My kids fight all the time. It began when my daughter was born and my son, then not quite three, confessed that he’d “like to throw her in the garbage.” It pretty much went down hill from there. And although as she grows older, they play together more and more, I still spend easily 75% of my time with them breaking up fights (lately, he’s been teaching her how to swear, and I think it says a lot about our household that my husband and I consider that to be progress).

Then I got a hilarious email from a friend with whom I’d shared the above link, who confessed that her kids fight all the time and that she’s not sure what to do about it. Like the author of this article, she lives in a place – she calls it “Stepfordville” – where, as she so eloquently puts it, you hear the “my kids are best friends” bulls#*t all the time (along with, “That b*tch used my recipe and didn’t give me credit,” and “Did you notice Michelle’s boob job?”). Ah, the joys of American suburbia.

I’ve always been a big believer in birth order (here’s a quick primer) and the way in which sibling relationships (or lack thereof) have an enormous impact on who we are as people (Remember that book, Born to Rebel, that came out like 10 years ago claiming that sibling relationships have driven all great historical change?)

I always recommend the book Siblings Without Rivalry to anyone struggling with sibling issues. It provides some great, hands-on advice for how to deal with sibling conflicts (though, as with all parenting books, I seem to forget the “5 Easy Steps” as soon as I put it down…)

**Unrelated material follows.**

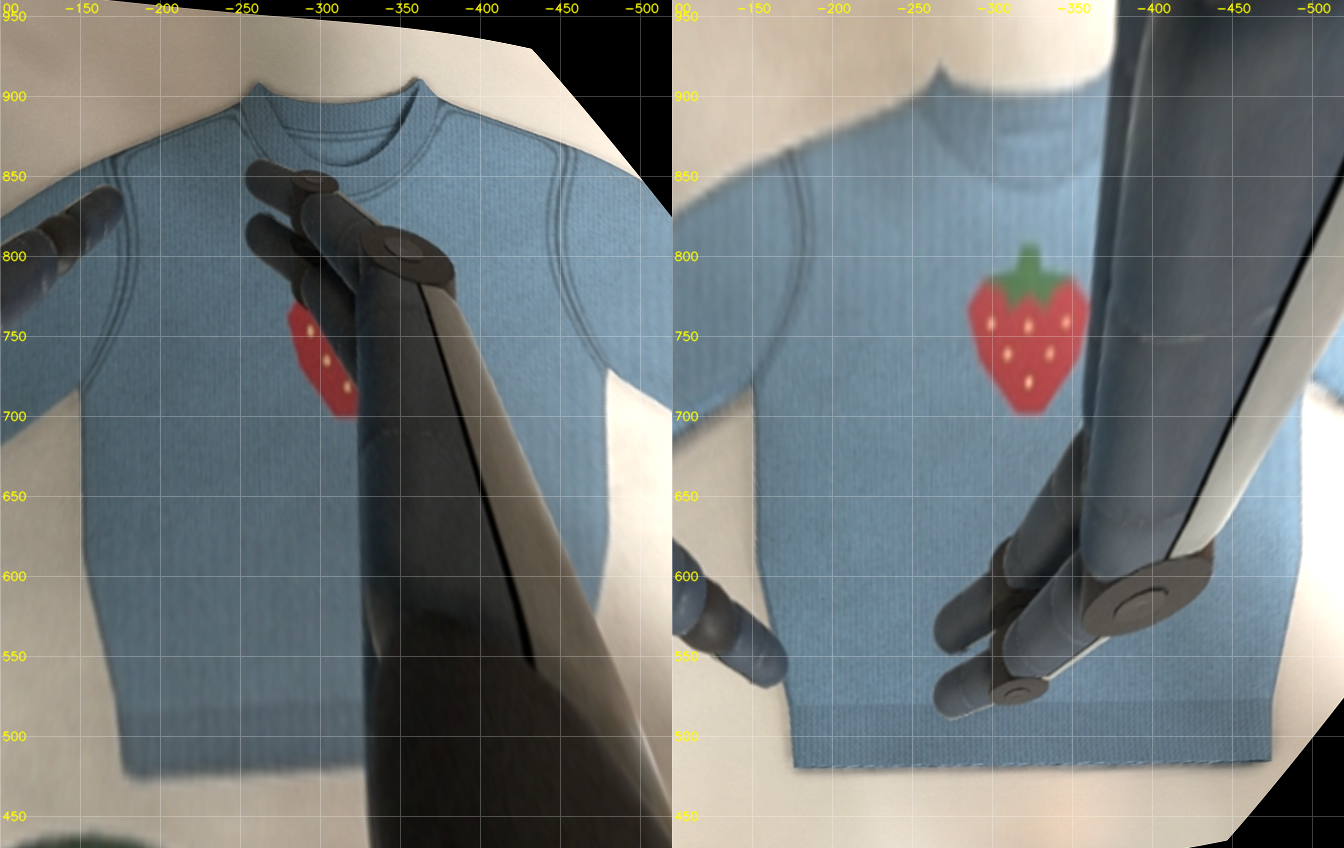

I think one of the hardest parts about parenting – and growing up in general –  is learning not to foist your own sibling issues on your kids. In my case, for example, because I was the youngest of four, I find myself naturally siding with my daughter whenever my kids fight, simple because she’s the youngest. I have to fight really hard not to assume that my son is bullying her unfairly.  But when I can stop myself from siding with her automatically, I find that it really helps him not to be as defensive and angry about whatever provoked the conflict (even if he did something wrong).

In the meantime, perhaps I should also take heart in the fact that my daughter seems to want to be a boy. One of her favorite activities these days is to come home from school and put my son’s clothes on. Most days, I simply don’t know what to make of this and chalk it up to a phase of some sort. But perhaps I should take it as a sign that rather than compete with him, she just wants to be him? Hmmmmm…..

******

And speaking of which…On the way to school today, my 5 year old daughter asked my husband if he knew the difference between boys and girls. His initial thought was “uh-oh” (we’re a bit behind on the whole birds and bees discussion, even with our 8 year old son). But just as my husband was about to start sputtering something politically – and anatomically – correct,  she interrupted him and said proudly, as if letting him in on a big secret, that girls have…wait for it…longer hair.